January 25, 2024 | by RSM US LLP
As remote and hybrid work have become institutional factors in business operations and labor markets, an increasing number of organizations have formalized policies governing their employees’ work location.
However, policies that do not consider relevant state and local tax ramifications potentially expose companies to costs and penalties associated with noncompliance.
Whether a business is updating its policy or still developing one, incorporating the following state and local tax considerations may help the organization comply with laws in their jurisdictions and avoid unintended, costly consequences of noncompliance.
Nexus footprint and Public Law 86-272 considerations
A remote workforce can significantly affect a company’s state tax nexus footprint. Specifically, establishing nexus through remote workers could cause new income and franchise tax and sales and use tax obligations if nexus was not previously established in the employee’s resident state.
A company is generally considered to be doing business subject to a state’s tax laws if the company has employees working in the state. Businesses with employees working remotely, if they would have otherwise worked in an office location, could be subject to a state’s tax laws based merely on employees’ presence.
A commuting employee living in a different state than their employer’s location would not normally create nexus for the employer; but as a remote worker, that employee attributes presence to the employer through performance of their duties at home. Importantly, a business can establish nexus through many other mechanisms beyond the presence of employees, including through holding property in the state or based on sales into a state.
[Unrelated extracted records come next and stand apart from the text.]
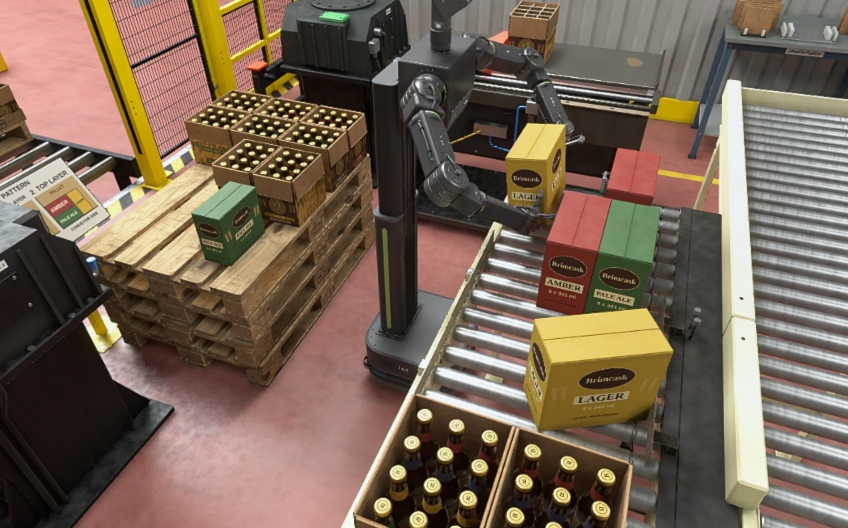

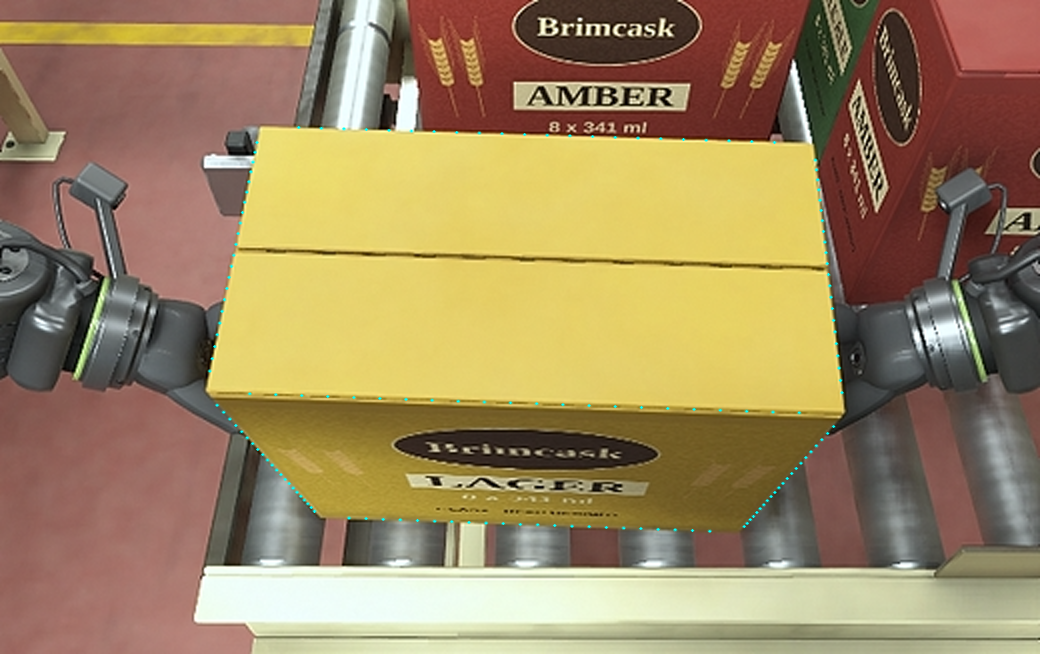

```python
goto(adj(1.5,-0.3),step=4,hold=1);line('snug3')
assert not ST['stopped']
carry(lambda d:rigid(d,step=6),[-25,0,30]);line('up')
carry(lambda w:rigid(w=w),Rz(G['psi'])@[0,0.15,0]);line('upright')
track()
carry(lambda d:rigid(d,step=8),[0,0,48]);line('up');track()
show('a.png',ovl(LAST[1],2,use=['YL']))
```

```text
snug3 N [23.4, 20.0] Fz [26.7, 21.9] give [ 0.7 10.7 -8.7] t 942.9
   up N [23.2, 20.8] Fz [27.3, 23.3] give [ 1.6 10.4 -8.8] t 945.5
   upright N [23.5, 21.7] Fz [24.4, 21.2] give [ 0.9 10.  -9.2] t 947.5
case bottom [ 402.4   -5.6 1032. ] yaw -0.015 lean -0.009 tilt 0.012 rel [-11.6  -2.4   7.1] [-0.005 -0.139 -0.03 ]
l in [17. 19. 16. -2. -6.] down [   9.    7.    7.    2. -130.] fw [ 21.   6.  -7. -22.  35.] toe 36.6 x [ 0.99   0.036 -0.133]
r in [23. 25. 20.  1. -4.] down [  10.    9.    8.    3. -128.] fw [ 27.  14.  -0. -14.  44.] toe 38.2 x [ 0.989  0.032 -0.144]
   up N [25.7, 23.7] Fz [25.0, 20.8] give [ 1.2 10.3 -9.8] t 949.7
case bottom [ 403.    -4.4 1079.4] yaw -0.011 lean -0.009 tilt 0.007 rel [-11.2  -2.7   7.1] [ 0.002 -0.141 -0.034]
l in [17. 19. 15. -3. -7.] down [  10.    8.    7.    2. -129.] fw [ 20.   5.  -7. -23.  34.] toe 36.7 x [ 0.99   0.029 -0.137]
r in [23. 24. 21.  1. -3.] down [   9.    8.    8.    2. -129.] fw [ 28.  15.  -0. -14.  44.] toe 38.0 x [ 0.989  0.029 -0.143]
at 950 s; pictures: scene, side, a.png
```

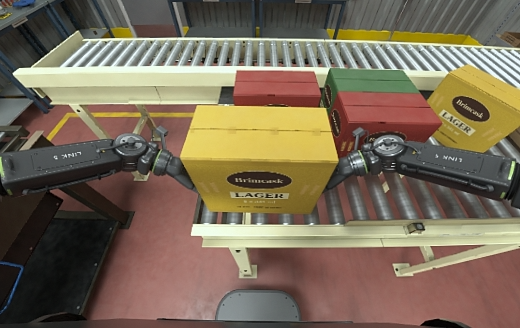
Additionally, some businesses may have had nexus in a state but were not subject to an income tax liability because of a federal safe harbor known as Public Law 86-272. This law prohibits a state from imposing a net income tax on a seller’s business activity if it is limited to soliciting orders for sales of tangible personal property. An employee working from their residence may cause the company to lose that protection.
Finally, a remote workforce that establishes nexus for any state tax could create and complicate registration and compliance obligations. Businesses subject to tax in new jurisdictions may result in remarkably different apportionment factors for income tax purposes. Businesses selling taxable goods or services in those jurisdictions may need to start charging and remitting sales tax as well.
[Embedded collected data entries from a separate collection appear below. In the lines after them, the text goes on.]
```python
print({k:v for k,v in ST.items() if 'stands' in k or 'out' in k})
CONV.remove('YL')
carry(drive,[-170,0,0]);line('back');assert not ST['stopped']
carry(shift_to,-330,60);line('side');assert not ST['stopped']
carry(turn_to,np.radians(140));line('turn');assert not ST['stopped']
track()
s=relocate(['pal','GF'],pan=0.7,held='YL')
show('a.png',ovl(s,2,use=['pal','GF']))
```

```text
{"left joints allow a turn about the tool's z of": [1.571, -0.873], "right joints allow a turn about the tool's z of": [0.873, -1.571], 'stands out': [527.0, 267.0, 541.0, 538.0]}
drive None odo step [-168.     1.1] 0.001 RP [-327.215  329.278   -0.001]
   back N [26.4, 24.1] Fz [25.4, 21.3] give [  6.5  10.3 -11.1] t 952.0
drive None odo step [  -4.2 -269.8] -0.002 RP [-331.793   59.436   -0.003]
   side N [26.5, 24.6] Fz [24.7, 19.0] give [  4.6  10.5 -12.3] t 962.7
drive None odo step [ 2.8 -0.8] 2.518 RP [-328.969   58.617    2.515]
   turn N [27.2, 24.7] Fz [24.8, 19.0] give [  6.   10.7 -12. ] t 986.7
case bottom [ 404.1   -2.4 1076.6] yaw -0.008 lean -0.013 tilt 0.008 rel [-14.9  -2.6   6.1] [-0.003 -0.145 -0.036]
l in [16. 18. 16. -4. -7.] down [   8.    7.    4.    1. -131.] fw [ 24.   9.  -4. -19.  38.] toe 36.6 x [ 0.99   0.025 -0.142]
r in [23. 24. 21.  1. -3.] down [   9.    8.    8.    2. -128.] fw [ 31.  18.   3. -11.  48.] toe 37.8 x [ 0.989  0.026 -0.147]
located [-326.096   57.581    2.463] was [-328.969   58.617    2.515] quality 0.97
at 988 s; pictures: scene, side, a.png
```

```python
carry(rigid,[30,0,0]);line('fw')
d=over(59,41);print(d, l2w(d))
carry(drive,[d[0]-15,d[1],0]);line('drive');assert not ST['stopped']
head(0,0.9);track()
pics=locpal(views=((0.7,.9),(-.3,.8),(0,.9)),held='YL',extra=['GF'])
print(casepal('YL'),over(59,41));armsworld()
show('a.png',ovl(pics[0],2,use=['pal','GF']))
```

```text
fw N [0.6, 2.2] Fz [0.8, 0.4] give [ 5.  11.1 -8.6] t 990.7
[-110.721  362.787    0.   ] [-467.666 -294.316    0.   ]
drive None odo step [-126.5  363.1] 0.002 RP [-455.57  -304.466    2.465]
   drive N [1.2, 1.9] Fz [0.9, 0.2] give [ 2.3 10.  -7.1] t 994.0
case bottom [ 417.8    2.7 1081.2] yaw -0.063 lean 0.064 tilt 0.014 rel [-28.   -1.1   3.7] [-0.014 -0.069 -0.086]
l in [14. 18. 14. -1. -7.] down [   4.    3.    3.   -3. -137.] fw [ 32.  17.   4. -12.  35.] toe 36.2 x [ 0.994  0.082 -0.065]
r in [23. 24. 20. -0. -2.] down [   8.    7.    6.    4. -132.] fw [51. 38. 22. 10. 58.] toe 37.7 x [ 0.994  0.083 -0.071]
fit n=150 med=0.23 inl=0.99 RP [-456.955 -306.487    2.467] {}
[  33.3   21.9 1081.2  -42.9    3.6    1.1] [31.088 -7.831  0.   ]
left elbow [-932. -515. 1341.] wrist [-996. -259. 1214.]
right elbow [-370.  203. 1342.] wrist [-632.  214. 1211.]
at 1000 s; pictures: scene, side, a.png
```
Withholding individual income taxes
With remote employee scenarios, businesses must determine where, and in some cases if, they must withhold state and local income taxes.
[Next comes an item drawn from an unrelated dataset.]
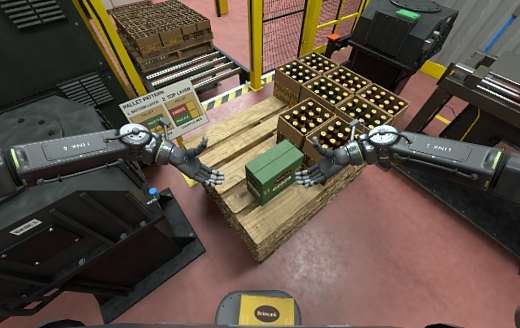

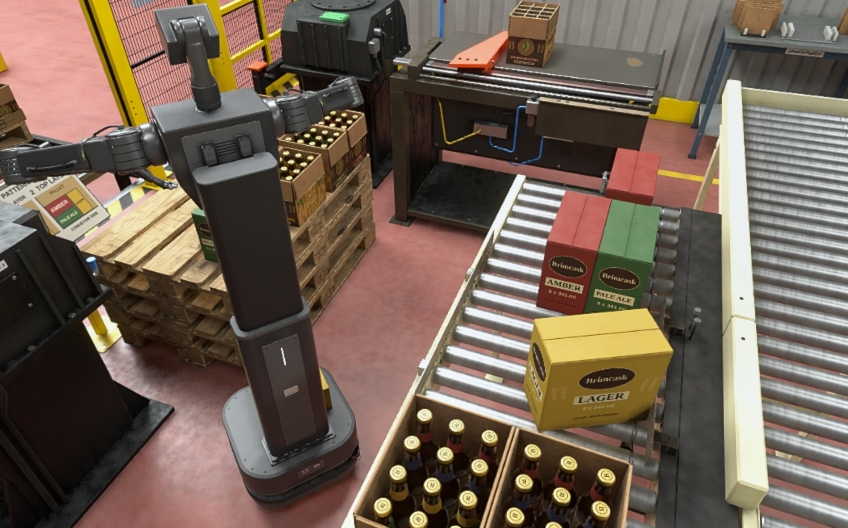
Generally, individual income tax jurisdiction is governed by an employee’s state of residence or state of employment. However, there are exceptions.
Some states subject a nonresident employee of an in-state employer to tax on 100% of their wages if certain requirements are met under the “convenience of the employer” rule.
Other states and certain localities will subject any employee activity occurring in their jurisdiction to tax. While some bordering states in parts of the U.S. provide for reciprocal individual income tax agreements, most states do not. Navigating the application of nonresident individual income tax rules can be exceedingly complex.
Supporting compliance with human capital management technology
For businesses to remain in compliance with state and local tax laws, they must have up-to-date information about their employees’ remote work locations and the number of hours employees are working there. Human capital management (HCM) applications can support those compliance processes.
Businesses can structure work policies and practices to make it easy for workers to update information themselves into an HCM application. By engineering processes and workflows in an HCM system that’s integrated with the business’s payroll function, the business can capture data correctly and administer it efficiently.
For remote and hybrid employees, an HCM application can also help manage other issues with tax implications, including compensation, benefits, expenses and reimbursements. Those capabilities can enable companies to operationalize remote and hybrid work arrangements as an effective component of their strategy to recruit and retain employees.
The takeaways
Businesses with employees in remote or hybrid work arrangements could be creating new nexus jurisdictions or withholding requirements due to the nature of an employee working from their residence. A state and local tax advisor can help a company understand the complex laws that apply to their specific jurisdictions and circumstances.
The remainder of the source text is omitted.